I was suppose to be meeting him today for gym. It is something that we talked about last time which we will be going to gym together every Saturday. But then last night, he SMS'ed me telling me that it might need to be around 3pm only we can go for gym. He got to attend to the Astro crew to install Astro services to his room.
Yesterday, I did really jealous although I know I should not. He already spend the evening with me on Thursday, the very day he came back to KL. So it's fair that he spent full day for his boyfriend. But then knowing that they having dinner and I can't disturb him makes me feel a little uneasy. My selfish part come into action. The worst is actually this morning where he replied me that he is having brunch with his boyfriend. Maybe I take it as Saturday is my day kind of thing. Just forget it. It's stupid to thing about how I actually get jealous.

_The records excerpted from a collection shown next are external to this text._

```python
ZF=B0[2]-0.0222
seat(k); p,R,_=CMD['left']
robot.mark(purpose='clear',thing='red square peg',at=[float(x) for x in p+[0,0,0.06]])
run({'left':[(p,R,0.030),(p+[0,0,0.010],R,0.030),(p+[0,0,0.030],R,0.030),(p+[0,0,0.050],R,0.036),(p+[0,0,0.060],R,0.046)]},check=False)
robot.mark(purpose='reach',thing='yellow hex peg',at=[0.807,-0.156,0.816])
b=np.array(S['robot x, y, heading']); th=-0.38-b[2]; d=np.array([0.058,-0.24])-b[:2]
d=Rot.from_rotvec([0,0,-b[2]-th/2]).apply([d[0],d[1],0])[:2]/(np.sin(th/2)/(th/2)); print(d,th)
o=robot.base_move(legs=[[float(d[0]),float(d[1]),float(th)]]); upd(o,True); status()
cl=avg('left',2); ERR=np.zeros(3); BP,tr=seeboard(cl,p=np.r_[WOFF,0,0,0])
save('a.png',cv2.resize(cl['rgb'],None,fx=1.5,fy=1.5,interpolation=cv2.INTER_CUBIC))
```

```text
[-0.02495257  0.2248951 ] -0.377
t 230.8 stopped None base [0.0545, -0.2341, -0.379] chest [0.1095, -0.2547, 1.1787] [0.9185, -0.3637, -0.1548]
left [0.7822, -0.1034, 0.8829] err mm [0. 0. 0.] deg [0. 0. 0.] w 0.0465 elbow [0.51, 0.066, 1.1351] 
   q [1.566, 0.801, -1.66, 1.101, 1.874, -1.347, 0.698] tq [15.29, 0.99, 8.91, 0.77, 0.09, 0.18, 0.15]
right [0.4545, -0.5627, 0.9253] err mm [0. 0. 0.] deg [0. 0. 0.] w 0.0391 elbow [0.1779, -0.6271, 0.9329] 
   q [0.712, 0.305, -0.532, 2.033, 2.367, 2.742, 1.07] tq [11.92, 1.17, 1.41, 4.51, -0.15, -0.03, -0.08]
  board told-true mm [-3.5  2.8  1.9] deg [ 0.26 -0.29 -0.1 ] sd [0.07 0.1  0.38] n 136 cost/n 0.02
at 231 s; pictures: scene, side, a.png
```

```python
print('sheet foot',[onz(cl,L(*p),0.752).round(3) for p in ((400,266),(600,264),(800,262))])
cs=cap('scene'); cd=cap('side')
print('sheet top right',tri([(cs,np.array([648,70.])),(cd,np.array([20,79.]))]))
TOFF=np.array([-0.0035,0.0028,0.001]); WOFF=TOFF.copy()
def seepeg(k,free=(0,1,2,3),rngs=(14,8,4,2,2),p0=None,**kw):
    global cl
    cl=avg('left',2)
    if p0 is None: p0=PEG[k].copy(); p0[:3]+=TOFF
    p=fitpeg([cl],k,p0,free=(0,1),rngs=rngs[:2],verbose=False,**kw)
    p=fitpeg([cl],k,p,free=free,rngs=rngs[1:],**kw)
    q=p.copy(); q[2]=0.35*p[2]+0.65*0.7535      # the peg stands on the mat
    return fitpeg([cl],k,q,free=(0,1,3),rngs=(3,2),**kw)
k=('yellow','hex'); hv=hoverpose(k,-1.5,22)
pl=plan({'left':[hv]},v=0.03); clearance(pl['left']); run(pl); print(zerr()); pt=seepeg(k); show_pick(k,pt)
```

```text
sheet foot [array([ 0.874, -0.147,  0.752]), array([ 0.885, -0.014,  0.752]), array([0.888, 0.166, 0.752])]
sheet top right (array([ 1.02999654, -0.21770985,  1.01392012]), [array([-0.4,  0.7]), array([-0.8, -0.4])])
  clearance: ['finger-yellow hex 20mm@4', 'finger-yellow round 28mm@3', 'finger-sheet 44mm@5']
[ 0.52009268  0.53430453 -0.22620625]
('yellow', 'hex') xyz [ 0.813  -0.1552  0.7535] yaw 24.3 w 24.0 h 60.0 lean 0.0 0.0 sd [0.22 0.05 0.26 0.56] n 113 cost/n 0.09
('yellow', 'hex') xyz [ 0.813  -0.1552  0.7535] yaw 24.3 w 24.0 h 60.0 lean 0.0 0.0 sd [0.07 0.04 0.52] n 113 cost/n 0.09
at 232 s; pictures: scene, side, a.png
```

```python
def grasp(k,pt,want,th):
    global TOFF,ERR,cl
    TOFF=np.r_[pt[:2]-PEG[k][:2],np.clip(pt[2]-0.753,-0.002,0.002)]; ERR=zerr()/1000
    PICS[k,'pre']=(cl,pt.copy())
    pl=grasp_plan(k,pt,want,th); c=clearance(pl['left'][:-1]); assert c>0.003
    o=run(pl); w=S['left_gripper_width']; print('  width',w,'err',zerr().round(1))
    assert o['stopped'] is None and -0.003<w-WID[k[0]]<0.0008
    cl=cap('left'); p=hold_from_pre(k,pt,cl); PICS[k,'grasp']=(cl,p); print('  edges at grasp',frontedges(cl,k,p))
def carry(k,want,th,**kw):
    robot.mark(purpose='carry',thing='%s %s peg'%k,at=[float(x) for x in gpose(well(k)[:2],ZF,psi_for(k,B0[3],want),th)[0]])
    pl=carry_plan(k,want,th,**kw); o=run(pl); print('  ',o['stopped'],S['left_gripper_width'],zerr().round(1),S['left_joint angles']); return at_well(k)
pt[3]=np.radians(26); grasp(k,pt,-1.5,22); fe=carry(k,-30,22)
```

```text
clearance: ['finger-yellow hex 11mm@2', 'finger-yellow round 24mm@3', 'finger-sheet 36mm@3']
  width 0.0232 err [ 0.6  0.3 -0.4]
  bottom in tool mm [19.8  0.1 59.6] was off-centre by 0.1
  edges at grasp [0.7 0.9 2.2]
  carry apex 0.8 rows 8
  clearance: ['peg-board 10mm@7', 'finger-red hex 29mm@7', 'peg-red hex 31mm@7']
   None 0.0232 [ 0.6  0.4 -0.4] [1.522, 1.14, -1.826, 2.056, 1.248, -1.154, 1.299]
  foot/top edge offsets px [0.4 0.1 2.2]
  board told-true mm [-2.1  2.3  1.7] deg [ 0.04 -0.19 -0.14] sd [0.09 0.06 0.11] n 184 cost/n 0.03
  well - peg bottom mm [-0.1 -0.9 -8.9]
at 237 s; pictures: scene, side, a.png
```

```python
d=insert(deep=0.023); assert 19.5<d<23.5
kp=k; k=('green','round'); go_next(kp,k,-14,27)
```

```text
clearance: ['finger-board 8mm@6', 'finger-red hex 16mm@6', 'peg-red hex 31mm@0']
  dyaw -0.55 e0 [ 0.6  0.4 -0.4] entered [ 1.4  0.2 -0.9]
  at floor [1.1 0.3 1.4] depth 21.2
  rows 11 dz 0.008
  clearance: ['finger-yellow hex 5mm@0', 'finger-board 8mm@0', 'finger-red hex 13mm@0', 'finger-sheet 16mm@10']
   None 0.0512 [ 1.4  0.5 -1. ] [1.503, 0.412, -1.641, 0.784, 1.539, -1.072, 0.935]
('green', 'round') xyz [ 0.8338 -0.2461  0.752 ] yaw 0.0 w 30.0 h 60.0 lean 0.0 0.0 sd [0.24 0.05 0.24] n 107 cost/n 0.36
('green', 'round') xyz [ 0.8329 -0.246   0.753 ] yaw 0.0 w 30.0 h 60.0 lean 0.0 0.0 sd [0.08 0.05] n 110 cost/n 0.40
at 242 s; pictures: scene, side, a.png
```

But then the worst thing of all is I think he can't accompany me at all today. The installation of Astro took longer time that he expected. So he told me that we cancel the workout session at gym and go for dinner instead. It's not a bad idea but then tomorrow is my sister's birthday. My mother already brought ticket of four for the whole family to catch a movie that my sister want to watch it most. It starts at 9pm. How am I going to having dinner with him if he told me to have it at 8pm?
So, he continues to be busy with his stuff and I guess he would not have time to see me too. Well, I have my family to entertain as well. Later when I'll busy to accompany my family, he will only be free to have dinner with me which I can't turn up to. I wonder after the show, will he spent some late hours with me? Or perhaps will he spent whole Sunday with me as compensation? There are things that I wanted to share with him and I do really miss him. Selfish me wanted him to accompany me as much as possible.
Just know Charles did call me awhile. He asked me why not I'm out yet? I told him that he is busy so perhaps the outing is cancel. Charles knows nothing about him but I told him that I love him even though I know he have boyfriend already. So he told me, maybe this is a sign of me not having the fate with him. Although it sounds superstitious, but then I do wonder, will my fate with him can last for a longer period. I do hope that we can last but at times I do believe that it is all depends on fate.
God have given me the chance to know him, to love him, to be with him, and I should be grateful. I know He loves me, but I don't know how much more time is He granted him to me for. I do hope for a longer period, but even if the days is short for me, all I pray for is just to have more time to spent and to be with him.